Evil Empire nostalgia: The Soviet Union is no phoenix Communism: failed of its inherent weaknesses

The Argument

November 05, 1995|By Will Englund | Will Englund,SUN STAFF

On the evening of Dec. 25, 1991, in a small Moscow apartment, friends of mine drank the night away. Stoked by vodka and herring and pickled mushrooms, they cried and sang old songs and indulged themselves in heart-broken nostalgia. That night had brought the anti-climactic end of the Soviet Union. The big hammer-and-sickle flag was lowered for the last time at the Kremlin, and all across their worn and ragged country, millions of Russians were, like my friends, giving a thought to the country that had been theirs.

They weren't demonstrating and they weren't shooting at each other, because, frankly, not many of them thought the old Soviet empire was really worth trying to save at that point.
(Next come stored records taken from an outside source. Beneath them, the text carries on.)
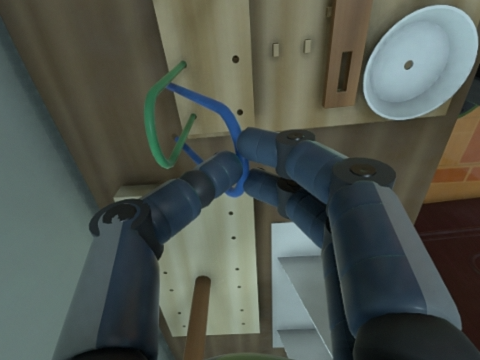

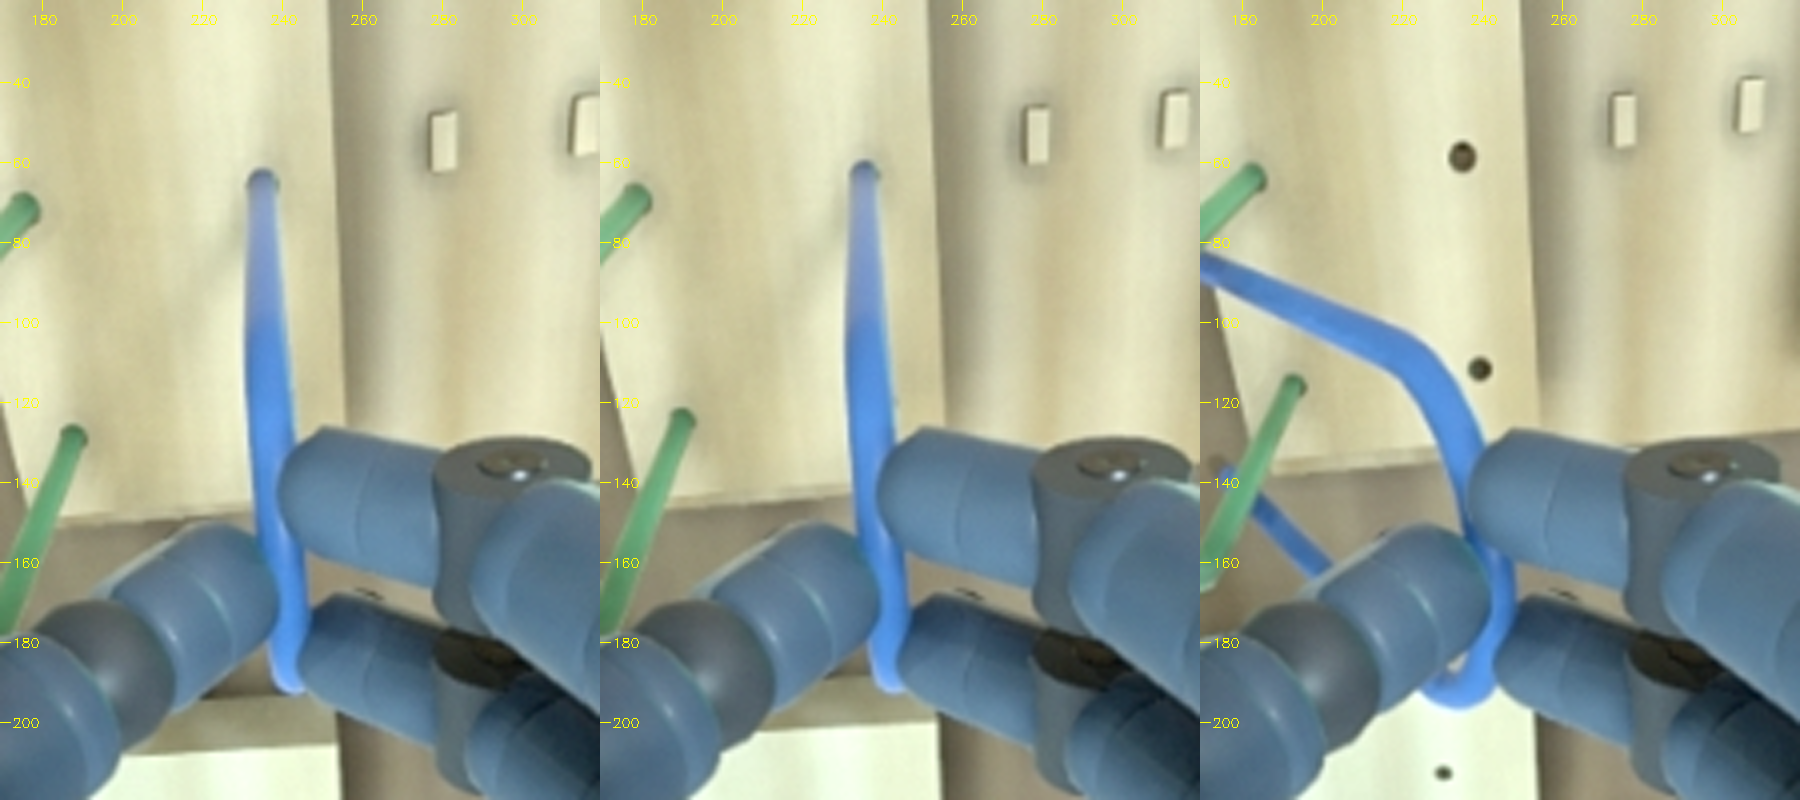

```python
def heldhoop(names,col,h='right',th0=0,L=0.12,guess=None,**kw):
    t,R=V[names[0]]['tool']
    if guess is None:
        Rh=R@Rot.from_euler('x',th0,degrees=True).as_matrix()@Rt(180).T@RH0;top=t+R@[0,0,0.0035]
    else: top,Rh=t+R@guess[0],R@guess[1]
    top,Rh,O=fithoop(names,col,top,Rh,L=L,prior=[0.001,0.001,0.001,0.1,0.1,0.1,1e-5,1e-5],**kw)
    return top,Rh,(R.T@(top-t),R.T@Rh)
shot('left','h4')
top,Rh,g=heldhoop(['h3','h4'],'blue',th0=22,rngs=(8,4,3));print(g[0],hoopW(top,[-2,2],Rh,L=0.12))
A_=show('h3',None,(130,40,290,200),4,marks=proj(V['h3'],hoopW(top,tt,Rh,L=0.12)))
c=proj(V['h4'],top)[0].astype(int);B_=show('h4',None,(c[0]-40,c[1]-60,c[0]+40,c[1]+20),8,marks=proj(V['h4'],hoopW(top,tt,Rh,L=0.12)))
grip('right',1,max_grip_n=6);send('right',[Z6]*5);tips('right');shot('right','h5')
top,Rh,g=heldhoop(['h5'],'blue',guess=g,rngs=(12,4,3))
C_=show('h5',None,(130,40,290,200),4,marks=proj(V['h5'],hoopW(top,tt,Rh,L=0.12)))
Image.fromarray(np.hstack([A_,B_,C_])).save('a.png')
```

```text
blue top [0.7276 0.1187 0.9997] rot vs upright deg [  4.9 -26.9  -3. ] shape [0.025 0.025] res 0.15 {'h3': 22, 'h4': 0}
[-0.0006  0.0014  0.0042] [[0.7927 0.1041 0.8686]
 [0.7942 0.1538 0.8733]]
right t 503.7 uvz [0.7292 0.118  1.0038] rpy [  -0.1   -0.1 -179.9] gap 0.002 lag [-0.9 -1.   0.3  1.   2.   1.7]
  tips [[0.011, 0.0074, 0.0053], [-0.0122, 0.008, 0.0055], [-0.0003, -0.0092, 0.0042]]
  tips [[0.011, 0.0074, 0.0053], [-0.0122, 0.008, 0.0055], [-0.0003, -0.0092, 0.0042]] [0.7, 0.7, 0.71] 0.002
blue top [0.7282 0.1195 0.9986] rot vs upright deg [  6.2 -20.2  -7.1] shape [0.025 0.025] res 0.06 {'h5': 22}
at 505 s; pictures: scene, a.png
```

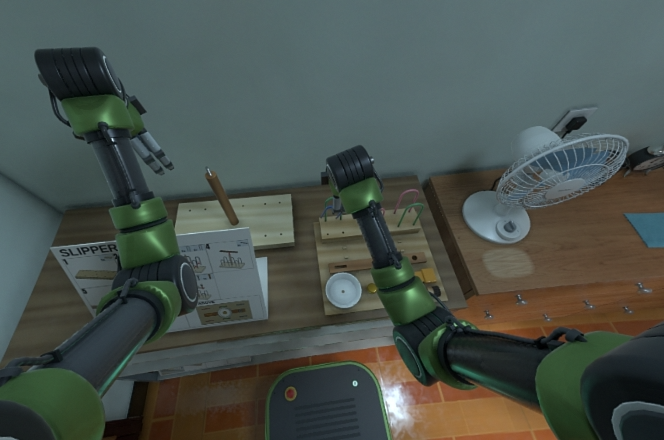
They were, simply and most Russianly, drinking, lifting a last glass (or bottle) to the memory of some of the good times they had known.
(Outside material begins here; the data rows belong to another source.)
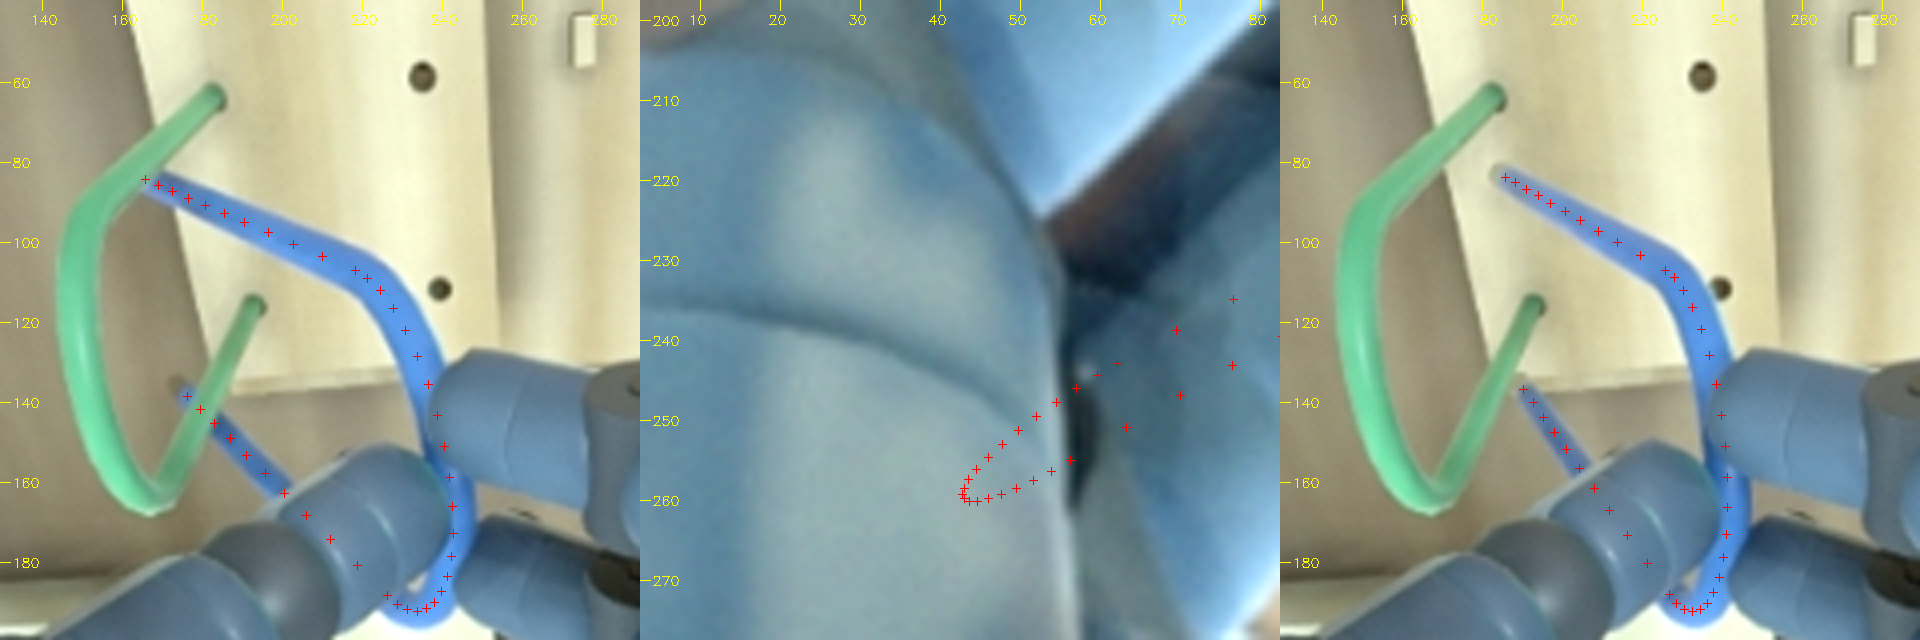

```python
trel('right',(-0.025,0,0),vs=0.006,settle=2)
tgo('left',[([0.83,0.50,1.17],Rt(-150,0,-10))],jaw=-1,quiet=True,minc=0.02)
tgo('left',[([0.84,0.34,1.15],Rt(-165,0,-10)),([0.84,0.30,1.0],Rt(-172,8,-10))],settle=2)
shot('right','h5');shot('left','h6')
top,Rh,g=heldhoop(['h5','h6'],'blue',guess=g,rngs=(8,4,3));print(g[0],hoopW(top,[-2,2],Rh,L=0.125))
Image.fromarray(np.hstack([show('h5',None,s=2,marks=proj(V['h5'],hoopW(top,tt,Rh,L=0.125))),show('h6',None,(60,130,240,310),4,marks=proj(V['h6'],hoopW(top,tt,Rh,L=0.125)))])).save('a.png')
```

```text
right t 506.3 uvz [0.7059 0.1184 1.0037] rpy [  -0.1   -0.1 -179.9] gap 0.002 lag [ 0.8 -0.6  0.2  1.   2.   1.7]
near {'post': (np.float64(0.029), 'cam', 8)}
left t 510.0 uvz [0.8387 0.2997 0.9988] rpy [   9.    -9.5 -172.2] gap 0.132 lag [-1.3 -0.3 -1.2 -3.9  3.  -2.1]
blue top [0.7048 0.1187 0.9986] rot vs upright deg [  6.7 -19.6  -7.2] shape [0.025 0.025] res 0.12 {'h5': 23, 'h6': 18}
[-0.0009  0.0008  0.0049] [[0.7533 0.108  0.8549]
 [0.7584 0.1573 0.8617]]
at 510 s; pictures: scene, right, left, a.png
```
And then they got over it.

A couple of years later, a Russian general named Alexander Lebed, running a miserable outpost of the contracting empire in the muddy garrison town of Tiraspol in the by-then independent country of Moldova, caught the prevailing Russian mood exactly (and in so doing showed why he is a formidable candidate to succeed President Boris N. Yeltsin).

"Anyone," he said, "who doesn't regret the passing of the Soviet Union has no heart. Anyone who thinks it can be put back together has no brain."

By that measure, Jack F. Matlock Jr., the former U.S. ambassador to Moscow, has shown in "Autopsy on an Empire" (Random House. 836 pages. $35) that he has plenty of heart (and plenty of brains, too, for sure). Four years after the Soviet Union passed into history, he has written a book that just flows over with regret. The "if only" school of Soviet history has found a champion in Mr. Matlock.

And how peculiar that is. It's one thing for ordinary Russians to reflect on what they and their country have lost, to weigh the good and the bad, to recognize that for all its flaws and iniquities the Soviet Union afforded them a measure of stability and standing in the world. But for a former Reagan White House aide, for the man who served as George Bush's ambassador to Moscow - to argue that the world would have been better off if the Soviet Union had been kept intact is just so fascinatingly wrong-headed that you have to be glad events in the end outstripped Washington's ability to influence them.

Mr. Matlock is a career Soviet expert who did several tours in Moscow as a foreign service officer and is widely respected for his knowledge of Soviet society and his fluency at Russian (although I eventually lost count of the number of times he boasts about that in the book).

Yet the reader of "Autopsy on an Empire" realizes with growing astonishment that Mr. Matlock and his superiors, for all their conservative credentials, were just more comfortable dealing with a Communist system they knew than with the messy jumble that succeeded it. Communism represented stability, order, predictability and one man - the general secretary of the Communist Party - to deal with.

Brighter future

Astonishingly, Mr. Matlock writes that the Reagan and Bush administrations believed they were guiding Mr. Gorbachev into accepting their agendas, that they were helping to steer events in the Soviet Union toward a brighter future.

What's wrong with that notion? Just this:

It ignores reality. A lot of people within the Soviet Union wanted Communism to fail. They weren't interested in making it better; they wanted to replace it. (And they won, in the end.) Moreover, it's hard to imagine any way in which the Soviet Union could have survived the "contradictions" (to use a Marxist term) that were inherent in the system in the first place.

Mr. Matlock's book is full of big guys: Gorbachev, Shevardnadze, Yeltsin; Reagan, Baker, Bush. He admits to believing that important individuals make the decisions that make history. So we learn an awful lot about the important men who made the important decisions in Washington and Moscow in the late 1980s and early 1990s.

In itself, of course, that's not uninteresting. But what was life like in the army, or at the peasants' markets, or in the Baltics, or in the factories during those years? Mightn't that give us some sense, as well, of the state of the Soviet Union in its last days?

Mr. Matlock complains that Russian democrats were pushing Mr. Gorbachev too hard in 1990. He writes, with a certain sense of I-told-you-so, that the Lithuanian declaration of independence sealed the doom of perestroika. Those damn Lithuanians - putting their own freedom ahead of the promise of reform in Moscow. And, finally, he goes on at some length defending President Bush's address to the Ukrainian parliament in early August 1991 - an address that the conservative columnist William Safire quickly and stingingly dubbed the "Chicken Kiev" speech.

Mr. Bush called on Ukrainian nationalists to hold their fire, to put their faith in Mr. Gorbachev, to remember that independence doesn't necessarily mean democracy.